OPINION
By the Court, Young, J.:This case raises the single issue of whether NRS 176.025 is superseded by an international treaty ratified by the United States, which prohibits the execution of individuals who committed capital offenses while under the age of eighteen. NRS 176.025 allows imposition of the death penalty on a defendant who was sixteen years old or older at the time that the capital offense was committed.
FACTS
On October 22, 1993, sixteen-year-old Michael Domingues murdered a woman and her four-year-old son in the victims’ home. In August 1994, a jury found Domingues guilty of one count of burglary, one count of robbery with the use of a deadly weapon, one count of first degree murder, and one count of first degree murder with the use of a deadly weapon. At seventeen years of age, Domingues was sentenced to death for each of the two murder convictions. On May 30, 1996, this court upheld Domingues’ convictions and sentence. Domingues v. State, 112 Nev. 683, 917 P.2d 1364 (1996), cert. denied, 519 U.S. 968, 117 S. Ct. 396 (1996).1
On November 7, 1996, Domingues filed a motion for correction of illegal sentence, arguing that “execution of a juvenile offender violates an international treaty ratified by the United States and violates customary international law.” Article 6, para*785graph 5 of the International Covenant on Civil and Political Rights (ICCPR) provides that: “Sentence of death shall not be imposed for crimes committed by persons below eighteen years of age and shall not be carried out on pregnant women.” ICCPR, Dec. 19, 1966, art. 6, S. Treaty Doc. No. 95-2, 999 U.N.T.S. 171, 175.

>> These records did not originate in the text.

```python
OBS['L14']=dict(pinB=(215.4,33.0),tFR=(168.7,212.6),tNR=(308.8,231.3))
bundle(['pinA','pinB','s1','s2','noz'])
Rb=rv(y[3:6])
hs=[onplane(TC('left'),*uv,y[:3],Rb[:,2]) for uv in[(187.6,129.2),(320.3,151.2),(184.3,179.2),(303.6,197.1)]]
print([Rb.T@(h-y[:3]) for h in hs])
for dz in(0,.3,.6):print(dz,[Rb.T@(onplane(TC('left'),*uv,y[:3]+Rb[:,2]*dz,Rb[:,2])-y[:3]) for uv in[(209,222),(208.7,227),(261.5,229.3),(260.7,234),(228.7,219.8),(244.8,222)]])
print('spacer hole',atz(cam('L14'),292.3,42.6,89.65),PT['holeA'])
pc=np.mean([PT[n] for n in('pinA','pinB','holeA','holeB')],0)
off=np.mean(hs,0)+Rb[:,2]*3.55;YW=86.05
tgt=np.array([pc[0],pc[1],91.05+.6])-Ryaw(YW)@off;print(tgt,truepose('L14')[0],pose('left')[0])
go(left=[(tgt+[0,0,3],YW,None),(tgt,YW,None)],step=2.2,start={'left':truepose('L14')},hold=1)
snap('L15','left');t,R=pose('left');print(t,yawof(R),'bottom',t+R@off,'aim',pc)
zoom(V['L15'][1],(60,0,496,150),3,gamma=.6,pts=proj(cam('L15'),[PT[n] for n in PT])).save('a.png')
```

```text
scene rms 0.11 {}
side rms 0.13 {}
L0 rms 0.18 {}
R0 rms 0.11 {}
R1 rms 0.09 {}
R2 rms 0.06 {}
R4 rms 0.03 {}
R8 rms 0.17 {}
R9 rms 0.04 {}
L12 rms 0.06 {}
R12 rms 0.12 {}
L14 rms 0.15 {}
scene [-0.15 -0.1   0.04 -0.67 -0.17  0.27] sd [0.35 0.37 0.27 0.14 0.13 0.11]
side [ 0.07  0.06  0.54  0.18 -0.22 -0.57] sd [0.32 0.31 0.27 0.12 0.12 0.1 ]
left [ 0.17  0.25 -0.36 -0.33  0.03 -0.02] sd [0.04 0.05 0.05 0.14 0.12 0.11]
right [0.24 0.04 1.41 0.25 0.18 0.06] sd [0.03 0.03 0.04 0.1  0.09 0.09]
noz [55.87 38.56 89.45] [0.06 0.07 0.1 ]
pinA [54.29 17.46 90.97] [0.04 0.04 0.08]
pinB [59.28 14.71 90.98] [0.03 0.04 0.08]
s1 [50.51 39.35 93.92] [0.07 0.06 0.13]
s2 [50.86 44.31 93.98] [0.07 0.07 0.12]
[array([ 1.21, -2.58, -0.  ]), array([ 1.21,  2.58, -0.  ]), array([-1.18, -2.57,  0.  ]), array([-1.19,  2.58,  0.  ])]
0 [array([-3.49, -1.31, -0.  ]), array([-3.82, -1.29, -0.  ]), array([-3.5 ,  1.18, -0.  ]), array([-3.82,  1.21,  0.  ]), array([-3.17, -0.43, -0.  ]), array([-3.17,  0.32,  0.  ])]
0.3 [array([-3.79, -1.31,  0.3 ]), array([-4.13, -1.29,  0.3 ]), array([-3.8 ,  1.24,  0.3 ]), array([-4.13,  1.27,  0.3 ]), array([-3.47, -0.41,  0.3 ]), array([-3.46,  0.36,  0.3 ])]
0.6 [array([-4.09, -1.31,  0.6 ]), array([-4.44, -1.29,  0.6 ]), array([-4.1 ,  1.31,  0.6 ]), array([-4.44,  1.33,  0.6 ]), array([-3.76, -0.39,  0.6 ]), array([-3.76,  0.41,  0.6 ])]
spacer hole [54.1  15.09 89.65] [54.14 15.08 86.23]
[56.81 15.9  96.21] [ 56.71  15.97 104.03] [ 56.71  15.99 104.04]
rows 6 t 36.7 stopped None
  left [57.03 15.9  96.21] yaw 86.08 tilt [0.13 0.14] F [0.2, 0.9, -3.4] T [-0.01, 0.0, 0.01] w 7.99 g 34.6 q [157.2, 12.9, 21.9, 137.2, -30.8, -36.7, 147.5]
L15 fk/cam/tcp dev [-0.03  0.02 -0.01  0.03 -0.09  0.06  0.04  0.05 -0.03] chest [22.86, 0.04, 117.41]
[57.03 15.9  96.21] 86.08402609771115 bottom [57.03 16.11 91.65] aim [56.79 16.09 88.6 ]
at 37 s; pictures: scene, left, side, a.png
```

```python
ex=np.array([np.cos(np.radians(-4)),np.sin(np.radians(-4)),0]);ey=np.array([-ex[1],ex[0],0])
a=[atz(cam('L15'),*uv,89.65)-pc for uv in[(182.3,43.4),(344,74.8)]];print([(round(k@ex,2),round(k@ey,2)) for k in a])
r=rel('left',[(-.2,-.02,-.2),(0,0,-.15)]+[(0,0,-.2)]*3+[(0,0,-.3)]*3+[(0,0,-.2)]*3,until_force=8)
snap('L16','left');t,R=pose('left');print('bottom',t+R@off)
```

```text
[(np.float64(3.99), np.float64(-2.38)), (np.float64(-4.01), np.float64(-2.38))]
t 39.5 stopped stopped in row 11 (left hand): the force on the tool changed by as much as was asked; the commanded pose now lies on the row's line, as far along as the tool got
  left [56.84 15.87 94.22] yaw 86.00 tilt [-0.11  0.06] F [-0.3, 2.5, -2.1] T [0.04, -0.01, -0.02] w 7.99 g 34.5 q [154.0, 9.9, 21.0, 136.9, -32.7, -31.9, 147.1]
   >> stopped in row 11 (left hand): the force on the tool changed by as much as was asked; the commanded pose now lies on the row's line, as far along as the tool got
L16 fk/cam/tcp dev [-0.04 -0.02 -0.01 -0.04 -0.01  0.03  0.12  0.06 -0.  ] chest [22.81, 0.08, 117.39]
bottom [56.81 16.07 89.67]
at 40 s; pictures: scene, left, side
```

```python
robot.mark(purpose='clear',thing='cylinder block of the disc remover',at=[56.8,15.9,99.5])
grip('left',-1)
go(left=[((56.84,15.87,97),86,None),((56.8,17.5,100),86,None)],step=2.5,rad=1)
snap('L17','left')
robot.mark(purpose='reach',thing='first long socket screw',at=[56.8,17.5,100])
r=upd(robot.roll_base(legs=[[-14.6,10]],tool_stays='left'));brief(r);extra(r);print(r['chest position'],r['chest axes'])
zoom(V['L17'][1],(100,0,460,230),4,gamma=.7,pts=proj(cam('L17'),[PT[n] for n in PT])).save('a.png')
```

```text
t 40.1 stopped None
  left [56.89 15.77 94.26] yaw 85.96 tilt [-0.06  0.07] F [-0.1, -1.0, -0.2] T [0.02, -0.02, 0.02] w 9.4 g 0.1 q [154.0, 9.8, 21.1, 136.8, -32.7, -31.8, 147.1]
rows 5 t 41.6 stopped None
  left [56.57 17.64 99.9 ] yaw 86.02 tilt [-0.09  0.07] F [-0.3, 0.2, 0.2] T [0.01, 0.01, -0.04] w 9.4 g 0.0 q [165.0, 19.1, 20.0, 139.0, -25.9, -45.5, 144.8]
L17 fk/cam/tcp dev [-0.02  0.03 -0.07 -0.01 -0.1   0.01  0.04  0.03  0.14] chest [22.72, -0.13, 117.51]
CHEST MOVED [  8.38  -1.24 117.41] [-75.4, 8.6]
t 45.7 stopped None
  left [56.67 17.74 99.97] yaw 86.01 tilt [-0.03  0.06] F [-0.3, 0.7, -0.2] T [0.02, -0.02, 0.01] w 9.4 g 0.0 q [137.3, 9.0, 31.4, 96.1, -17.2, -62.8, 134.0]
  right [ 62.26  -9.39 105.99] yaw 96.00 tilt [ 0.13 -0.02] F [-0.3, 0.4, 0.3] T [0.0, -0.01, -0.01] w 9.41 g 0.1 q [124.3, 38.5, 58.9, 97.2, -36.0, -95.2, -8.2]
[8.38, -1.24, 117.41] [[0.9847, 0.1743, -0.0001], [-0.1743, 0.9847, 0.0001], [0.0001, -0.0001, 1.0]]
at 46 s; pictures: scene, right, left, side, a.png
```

In 1992, the United States Senate ratified the ICCPR, with the following pertinent reservation and declaration:
That the United States reserves the right, subject to its Constitutional constraints, to impose capital punishment on any person (other than a pregnant woman) duly convicted under existing or future laws permitting the imposition of capital punishment, including such punishment for crimes committed by persons below eighteen years of age.
That the United States declares that the provisions of Articles 1 through 27 of the [ICCPR] are not self-executing.
138 Cong. Rec. S4781-01, S4783-84 (daily ed. April 2, 1992) (emphasis added).
At a hearing on Domingues’ motion to correct the illegal sentence, the district court concluded that the sentence was not facially illegal and, thus, it lacked jurisdiction to correct the sentence; on March 7, 1997, the district court issued an order denying Domingues’ motion. Domingues appeals from this order.
DISCUSSION
Domingues contends that pursuant to the ICCPR, imposition of the death sentence on one who committed a capital offense while under the age of eighteen is illegal. ICCPR, 999 U.N.T.S. at 175. Although the United States Senate ratified the ICCPR with a reservation allowing juvenile offenders to be sentenced to death, Domingues asserts that this reservation was invalid and thus this capital sentencing prohibition set forth in the treaty is the supreme law of the land. See 138 Cong. Rec. S4781-01, S4783-84 (daily ed. April 2, 1992). Domingues contends that his death sentence, imposed for crimes he committed when he was sixteen years old, is thereby facially illegal. See Edwards v. State, 112 Nev. 704, 708, 918 P.2d 321, 324 (1996) (recognizing the inherent power of the district court to correct a facially illegal sentence); Anderson v. State, 90 Nev. 385, 528 P.2d 1023 (1974). We disagree.
We conclude that the Senate’s express reservation of the United States’ right to impose a penalty of death on juvenile offenders negates Domingues’ claim that he was illegally sentenced. Many of our sister jurisdictions have laws authorizing the death penalty for criminal offenders under the age of eighteen, and such laws have withstood Constitutional scrutiny. See Stanford v. Kentucky, *786492 U.S. 361 (1989); Ved P. Nanda, The United States Reseiyation to the Ban on the Death Penalty for Juvenile Offenders: An Appraisal Under the International Covenant on Civil and Political Rights, 42 DePaul L. Rev. 1311, 1312-13 (1995).
NRS 176.025 provides that the death penalty shall not be imposed upon individuals who were under sixteen years of age at the time that the offense was committed. Because Domingues was sixteen at the time he committed a capital offense, we conclude that the death penalty was legally imposed upon him. Accordingly, we affirm the decision of the district court denying Domingues’ motion to correct the sentence.
Shearing, J., and Blake, D. J., concur.2According to the State, Domingues’ petition for writ of certiorari to the United States Supreme Court raised the issues of whether this court’s statutory review of his sentence violated due process and whether this court’s review of his sentence violated the Eighth Amendment.